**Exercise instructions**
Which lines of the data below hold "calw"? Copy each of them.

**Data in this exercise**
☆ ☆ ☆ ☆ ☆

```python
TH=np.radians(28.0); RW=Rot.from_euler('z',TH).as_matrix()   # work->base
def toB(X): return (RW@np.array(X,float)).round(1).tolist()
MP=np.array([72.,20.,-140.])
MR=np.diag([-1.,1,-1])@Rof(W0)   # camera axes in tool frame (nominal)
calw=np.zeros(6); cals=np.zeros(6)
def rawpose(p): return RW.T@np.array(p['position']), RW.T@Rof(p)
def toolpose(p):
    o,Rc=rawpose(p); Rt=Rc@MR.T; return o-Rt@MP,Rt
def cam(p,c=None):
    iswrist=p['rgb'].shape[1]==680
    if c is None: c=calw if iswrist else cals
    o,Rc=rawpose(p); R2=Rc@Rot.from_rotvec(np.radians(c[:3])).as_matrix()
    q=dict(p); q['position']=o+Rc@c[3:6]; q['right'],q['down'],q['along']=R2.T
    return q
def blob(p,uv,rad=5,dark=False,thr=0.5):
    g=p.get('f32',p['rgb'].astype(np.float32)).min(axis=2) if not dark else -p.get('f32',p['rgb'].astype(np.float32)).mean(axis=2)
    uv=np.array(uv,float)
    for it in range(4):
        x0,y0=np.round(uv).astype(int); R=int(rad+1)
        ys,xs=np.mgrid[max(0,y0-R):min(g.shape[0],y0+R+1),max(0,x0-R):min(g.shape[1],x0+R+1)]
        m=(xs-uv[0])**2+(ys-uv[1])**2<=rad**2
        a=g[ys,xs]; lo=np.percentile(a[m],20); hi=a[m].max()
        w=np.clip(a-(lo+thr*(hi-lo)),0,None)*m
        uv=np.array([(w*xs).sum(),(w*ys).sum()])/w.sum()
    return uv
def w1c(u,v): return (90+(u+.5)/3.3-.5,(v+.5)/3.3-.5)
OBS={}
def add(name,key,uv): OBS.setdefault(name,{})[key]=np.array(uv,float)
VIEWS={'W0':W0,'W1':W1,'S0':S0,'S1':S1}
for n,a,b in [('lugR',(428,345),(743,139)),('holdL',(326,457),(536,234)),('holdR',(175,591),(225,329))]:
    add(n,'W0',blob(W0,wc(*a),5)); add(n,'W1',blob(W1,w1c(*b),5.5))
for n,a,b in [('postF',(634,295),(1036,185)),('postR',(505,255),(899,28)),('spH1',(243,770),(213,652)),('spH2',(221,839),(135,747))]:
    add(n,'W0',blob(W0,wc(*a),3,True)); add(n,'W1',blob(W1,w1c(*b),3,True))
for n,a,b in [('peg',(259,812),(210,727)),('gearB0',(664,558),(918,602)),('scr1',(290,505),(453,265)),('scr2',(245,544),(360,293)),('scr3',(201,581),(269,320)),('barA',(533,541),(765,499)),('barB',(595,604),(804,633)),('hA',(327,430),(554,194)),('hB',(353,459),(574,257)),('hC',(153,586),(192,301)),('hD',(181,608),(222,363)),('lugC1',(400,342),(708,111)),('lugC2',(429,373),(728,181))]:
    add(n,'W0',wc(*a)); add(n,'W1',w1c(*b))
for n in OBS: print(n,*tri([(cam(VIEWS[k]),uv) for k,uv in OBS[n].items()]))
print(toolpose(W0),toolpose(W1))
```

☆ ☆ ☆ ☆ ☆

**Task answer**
calw=np.zeros(6); cals=np.zeros(6)
    if c is None: c=calw if iswrist else cals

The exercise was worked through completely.